So far, the Los Angeles Unified School District’s (LAUSD) efforts to raise money this year have failed. In June, voters shot down the proposed parcel tax, which would have raised property taxes to help fund the school system; and this week, California again lost out on federal Race to the Top education funding.
At Fairfax High School, however, administrators are pursuing other ways to raise funds. Starting this fall, Fairfax High will boast a development office with three full-time and two part-time staff members, all devoted to raising money for the school and strengthening ties to the local community.
“Private schools and schools in more affluent communities have personnel dedicated to fundraising and connecting with the community,” Fairfax High Principal Ed Zubiate said. “I thought we needed to do that as well. Especially in a big city, it’s important to get support from the local community for the local school.”
In 2007, with financial support from the Greenway Arts Alliance, Zubiate hired a part-time development officer, Joyce Kleifield. During the subsequent three years, Kleifield helped bring in $15 million from a variety of sources, including school district bonds, government grants, and $2 million in privately raised funds. The money has paid for a number of capital improvements to the school, including a new auditorium, and a new football field and grandstand, which should be completed by next fall.
Because of the success of the capital campaign, Greenway Arts Alliance, a local nonprofit that raises funds through the Melrose Trading Post, a flea market held every Sunday in the Fairfax High parking lot where Fairfax students volunteer, agreed to fund the expansion of the development office. Kleifield will now serve as director of development, while one full-time staff member will work as a grant writer and another will oversee alumni relations.

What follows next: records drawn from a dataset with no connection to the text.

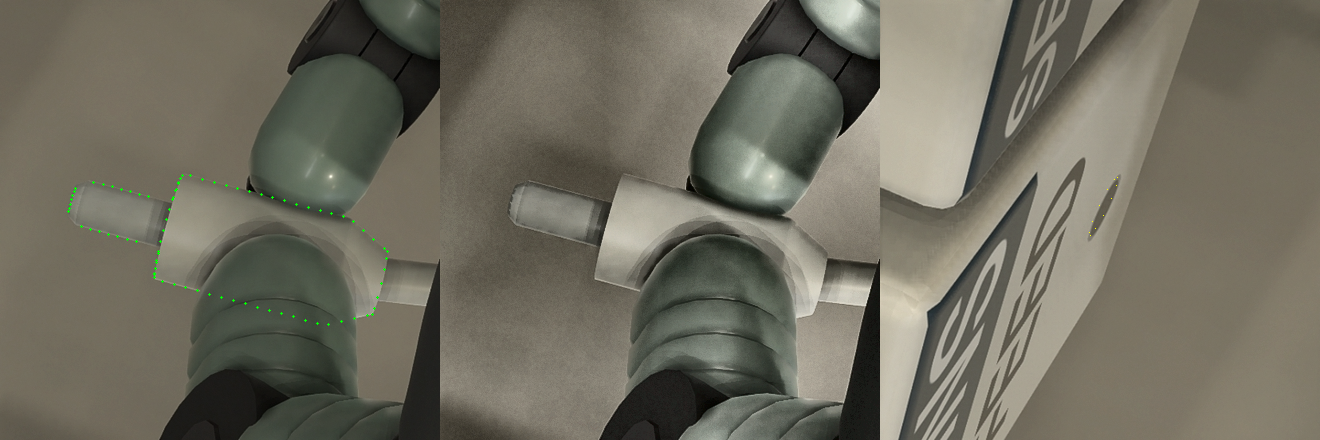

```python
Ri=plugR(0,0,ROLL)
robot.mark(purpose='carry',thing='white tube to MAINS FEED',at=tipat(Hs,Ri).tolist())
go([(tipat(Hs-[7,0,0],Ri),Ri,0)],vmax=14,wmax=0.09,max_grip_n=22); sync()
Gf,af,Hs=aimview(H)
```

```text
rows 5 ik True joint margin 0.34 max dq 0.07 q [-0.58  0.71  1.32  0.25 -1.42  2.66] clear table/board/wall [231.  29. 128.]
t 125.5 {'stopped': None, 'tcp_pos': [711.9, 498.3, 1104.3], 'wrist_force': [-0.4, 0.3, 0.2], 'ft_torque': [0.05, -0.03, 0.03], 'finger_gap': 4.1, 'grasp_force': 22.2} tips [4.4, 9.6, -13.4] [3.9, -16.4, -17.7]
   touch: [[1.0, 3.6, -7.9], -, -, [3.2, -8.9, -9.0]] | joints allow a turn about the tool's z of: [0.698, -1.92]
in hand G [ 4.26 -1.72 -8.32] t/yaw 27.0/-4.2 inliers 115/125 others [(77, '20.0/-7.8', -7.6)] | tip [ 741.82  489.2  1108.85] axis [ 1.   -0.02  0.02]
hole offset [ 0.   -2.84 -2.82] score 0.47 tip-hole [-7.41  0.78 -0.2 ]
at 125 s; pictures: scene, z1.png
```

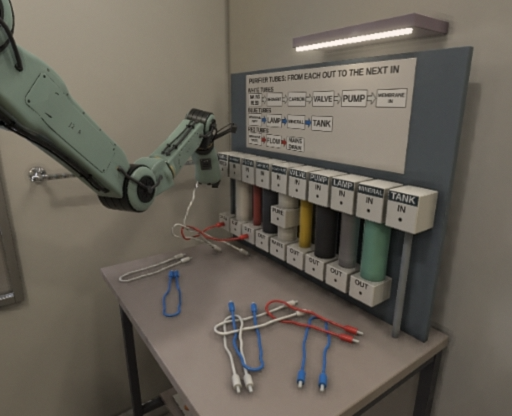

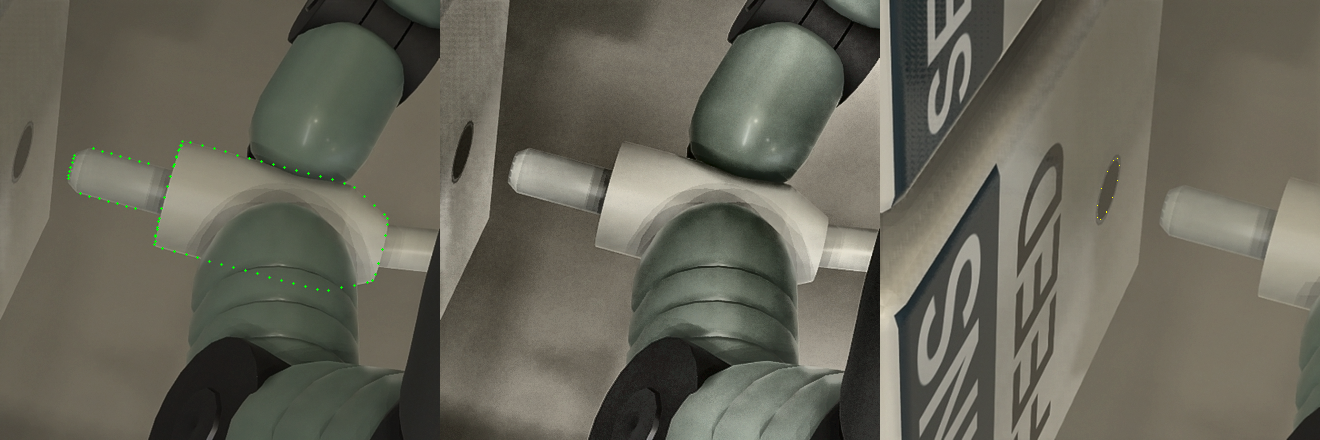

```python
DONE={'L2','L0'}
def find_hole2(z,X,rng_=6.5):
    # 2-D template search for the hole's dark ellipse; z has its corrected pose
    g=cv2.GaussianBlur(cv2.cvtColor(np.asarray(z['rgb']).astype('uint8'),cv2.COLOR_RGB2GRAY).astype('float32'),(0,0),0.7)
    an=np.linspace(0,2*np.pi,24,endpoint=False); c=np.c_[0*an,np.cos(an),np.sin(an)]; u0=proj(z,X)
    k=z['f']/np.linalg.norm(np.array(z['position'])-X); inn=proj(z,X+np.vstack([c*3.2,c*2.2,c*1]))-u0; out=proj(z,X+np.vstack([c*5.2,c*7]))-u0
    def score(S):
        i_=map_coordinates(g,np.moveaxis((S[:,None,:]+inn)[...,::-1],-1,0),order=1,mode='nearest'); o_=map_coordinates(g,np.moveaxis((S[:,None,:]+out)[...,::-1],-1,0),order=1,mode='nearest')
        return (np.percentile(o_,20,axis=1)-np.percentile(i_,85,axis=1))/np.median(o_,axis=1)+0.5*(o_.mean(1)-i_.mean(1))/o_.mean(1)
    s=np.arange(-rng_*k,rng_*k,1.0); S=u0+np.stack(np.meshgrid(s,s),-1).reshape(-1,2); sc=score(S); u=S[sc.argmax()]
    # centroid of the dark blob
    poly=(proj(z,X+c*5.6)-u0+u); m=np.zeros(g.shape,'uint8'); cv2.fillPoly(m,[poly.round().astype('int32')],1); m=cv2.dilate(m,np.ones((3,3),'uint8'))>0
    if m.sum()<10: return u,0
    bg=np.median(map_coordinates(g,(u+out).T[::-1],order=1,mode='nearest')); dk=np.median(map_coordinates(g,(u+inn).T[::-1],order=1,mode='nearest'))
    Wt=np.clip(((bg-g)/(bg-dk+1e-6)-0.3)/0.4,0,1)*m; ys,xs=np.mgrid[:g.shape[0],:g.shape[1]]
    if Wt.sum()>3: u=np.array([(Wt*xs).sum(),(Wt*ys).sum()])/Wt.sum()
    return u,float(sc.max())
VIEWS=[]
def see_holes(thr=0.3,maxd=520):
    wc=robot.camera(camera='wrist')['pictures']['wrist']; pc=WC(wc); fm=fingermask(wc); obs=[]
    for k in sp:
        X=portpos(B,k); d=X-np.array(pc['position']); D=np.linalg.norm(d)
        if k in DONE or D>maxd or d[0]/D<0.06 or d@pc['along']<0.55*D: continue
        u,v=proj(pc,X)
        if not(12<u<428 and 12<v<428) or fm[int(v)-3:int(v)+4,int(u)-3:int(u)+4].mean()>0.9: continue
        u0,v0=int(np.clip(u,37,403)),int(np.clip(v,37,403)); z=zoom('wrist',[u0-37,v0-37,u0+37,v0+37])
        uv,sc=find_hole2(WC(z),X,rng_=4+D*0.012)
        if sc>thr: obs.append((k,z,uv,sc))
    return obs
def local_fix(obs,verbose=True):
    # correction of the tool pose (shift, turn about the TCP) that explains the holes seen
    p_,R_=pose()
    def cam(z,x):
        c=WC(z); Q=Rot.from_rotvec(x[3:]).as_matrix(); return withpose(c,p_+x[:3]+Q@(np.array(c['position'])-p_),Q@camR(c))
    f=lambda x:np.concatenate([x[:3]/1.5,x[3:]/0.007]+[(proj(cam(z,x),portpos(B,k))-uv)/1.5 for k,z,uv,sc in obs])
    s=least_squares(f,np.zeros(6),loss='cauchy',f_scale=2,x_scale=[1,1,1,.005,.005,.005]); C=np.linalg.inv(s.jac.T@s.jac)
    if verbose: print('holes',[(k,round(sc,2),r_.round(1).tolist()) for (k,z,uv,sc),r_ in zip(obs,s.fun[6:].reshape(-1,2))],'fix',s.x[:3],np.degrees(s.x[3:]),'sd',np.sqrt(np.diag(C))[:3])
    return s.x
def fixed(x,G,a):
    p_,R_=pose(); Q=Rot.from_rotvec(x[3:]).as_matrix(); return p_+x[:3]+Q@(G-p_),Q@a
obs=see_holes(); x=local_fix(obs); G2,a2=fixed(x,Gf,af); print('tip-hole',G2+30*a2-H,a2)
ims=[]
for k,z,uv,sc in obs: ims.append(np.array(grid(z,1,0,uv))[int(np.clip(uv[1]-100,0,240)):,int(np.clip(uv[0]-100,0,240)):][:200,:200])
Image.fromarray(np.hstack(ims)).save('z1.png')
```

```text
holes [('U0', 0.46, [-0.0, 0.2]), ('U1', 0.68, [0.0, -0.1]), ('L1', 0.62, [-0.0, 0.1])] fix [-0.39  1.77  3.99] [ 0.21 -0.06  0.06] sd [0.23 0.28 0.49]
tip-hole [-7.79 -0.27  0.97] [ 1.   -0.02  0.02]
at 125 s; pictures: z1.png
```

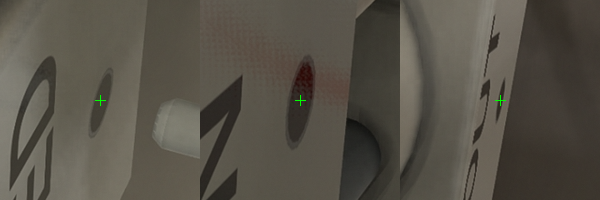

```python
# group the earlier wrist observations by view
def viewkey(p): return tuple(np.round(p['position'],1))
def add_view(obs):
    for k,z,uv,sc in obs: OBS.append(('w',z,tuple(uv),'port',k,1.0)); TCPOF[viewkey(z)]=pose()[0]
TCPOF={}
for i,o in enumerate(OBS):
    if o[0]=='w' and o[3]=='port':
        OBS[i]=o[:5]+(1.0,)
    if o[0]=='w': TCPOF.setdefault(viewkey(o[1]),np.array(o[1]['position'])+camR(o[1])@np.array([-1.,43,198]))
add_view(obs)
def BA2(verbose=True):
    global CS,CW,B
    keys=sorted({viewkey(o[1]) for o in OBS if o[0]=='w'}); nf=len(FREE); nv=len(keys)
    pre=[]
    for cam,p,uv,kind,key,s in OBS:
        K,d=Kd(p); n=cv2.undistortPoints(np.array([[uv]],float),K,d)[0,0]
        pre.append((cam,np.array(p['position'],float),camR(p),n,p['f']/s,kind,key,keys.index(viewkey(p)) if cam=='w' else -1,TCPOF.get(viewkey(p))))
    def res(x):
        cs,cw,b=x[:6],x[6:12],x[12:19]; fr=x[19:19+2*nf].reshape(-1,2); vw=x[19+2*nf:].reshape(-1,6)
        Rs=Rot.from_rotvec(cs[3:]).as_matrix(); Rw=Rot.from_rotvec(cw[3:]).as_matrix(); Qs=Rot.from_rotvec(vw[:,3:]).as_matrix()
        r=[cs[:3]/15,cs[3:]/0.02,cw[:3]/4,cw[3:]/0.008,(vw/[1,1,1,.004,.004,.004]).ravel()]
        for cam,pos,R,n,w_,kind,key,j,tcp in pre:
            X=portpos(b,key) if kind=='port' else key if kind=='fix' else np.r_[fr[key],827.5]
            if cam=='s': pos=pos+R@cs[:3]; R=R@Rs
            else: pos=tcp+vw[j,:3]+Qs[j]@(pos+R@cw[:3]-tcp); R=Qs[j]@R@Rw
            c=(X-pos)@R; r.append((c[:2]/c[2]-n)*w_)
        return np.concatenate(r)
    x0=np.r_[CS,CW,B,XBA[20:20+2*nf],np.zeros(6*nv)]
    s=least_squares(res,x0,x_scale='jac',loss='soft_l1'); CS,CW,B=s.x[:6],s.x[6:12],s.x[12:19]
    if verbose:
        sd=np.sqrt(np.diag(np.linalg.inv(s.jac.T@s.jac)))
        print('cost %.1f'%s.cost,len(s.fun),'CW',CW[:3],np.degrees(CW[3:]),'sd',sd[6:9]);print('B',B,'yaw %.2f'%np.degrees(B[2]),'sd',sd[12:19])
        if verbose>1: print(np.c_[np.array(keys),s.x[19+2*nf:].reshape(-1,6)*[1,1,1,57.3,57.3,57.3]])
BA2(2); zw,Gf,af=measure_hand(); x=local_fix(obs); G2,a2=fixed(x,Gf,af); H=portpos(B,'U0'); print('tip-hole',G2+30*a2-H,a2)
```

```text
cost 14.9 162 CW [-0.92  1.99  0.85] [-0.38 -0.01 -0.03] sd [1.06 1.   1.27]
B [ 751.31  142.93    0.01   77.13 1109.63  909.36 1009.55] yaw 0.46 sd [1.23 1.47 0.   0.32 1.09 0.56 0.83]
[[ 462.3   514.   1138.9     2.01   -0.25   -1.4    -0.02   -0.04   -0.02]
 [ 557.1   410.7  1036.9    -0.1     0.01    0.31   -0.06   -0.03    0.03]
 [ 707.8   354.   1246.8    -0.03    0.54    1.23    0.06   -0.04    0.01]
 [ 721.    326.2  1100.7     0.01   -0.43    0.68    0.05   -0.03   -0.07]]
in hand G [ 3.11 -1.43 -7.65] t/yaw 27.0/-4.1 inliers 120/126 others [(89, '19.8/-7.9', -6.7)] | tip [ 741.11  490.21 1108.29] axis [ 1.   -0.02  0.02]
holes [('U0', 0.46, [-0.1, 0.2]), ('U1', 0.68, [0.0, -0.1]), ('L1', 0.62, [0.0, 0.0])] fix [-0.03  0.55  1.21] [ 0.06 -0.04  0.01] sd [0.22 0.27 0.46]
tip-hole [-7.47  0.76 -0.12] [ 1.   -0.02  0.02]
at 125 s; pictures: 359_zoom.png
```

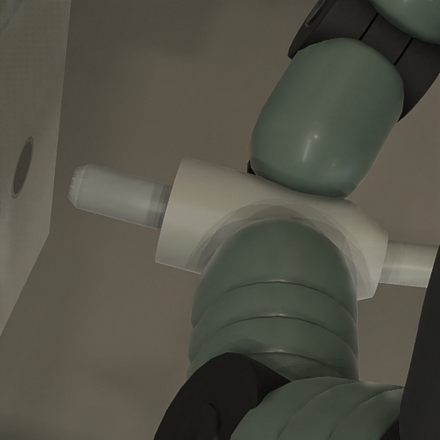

Kleifield said her goal was to generate $1 million a year for the school and eventually develop an endowment, and to utilize the assets in the community.
“We’re a big property here,” Kleifield said. “We have a lot to offer, with meeting space, production space. We’re constantly looking for opportunities to serve the community, and we want to get kids involved in all those activites as well.”
Now, with the capital improvements fully funded, Zubiate has turned his attention towards instruction in and out of the classroom. The development office has partnered with local businesses like CBS, which helped fund improvements to the auditorium, and where students will be able to undertake internships. In addition, Zubiate is hoping to fund paid professional development for teachers.
Zubiate said he’d like to use the Washington D.C. school system, which uses private funding to offer higher salaries to teachers who go through non-required professional training programs. He said $2,500 a year for each teacher could slowly help improve the school, $5,000 per teacher could drive dramatic improvements, and $10,000 per teacher could make Fairfax High one of the best schools in the country. Currently, Fairfax High School has about 80 full-time classroom teachers.
“It’s very ambitious, I don’t know if we can do it,” Zubiate said. “They would be much more willing to commit not just to training, but to help create that training. That ten thousand would be an incredible incentive.”
One of the potential obstacles to the plan is the school district, which Zubiate is unsure will allow him to offer financial incentives to teachers.
“We’re working with people at the highest levels, trying to loosen things up and have them look at things differently,” Zubiate said. “They tell us to teach outside the box, but they won’t let us out of the box. We’ve gotten great help from the district, but we’re disappointed that they haven’t said, ‘What an idea! Why can’t we do that?’”
In the past, LAUSD Board Member Steve Zimmer, 4th District, has said that Greenway Arts Alliance is one of the programs he wanted to emulate around the district, but he also expressed doubt that all schools have the kind of resources in their areas that Fairfax High does.
Jack Kyser, founding economist at the Los Angeles Economic Development Corporation, said the UC system, which has recently had its state funding cut, could provide a role model for public schools trying to raise private revenue during the budget crisis. However, he added that private fundraising would increase inequality within large school districts.
“In districts like LAUSD, that have everything from economically very distressed areas to high income areas, you’re going to have inequality in the funds schools in different areas can raise,” Kyser said.
However, Pierson Blaetz, co-founder of the Greenway Arts Alliance, said he hoped Fairfax High could serve as a model for how, Title I schools, where the majority of students come from families living below the poverty line, can raise money.
“What’s happened at Fairfax is unusual for a Title I public school,” Blaetz said. “In more affluent areas, and at private schools, fundraisers bring in a lot of money, but schools in these areas have a hard time bringing in additional dollars other than what the government provide, because the parent base doesn’t have the time or finances to support the school. We have to find ways to connect these schools with their communities, and we’ve been able to accomplish that at Fairfax.”
Zubiate also expressed hope that the work in the development office will leave an enduring impact at Fairfax High.
“This is going to be my legacy,” Zubiate said. “This is the thing that I’m leaving Fairfax on, and I have a great lady helping me, and that’s Joyce.”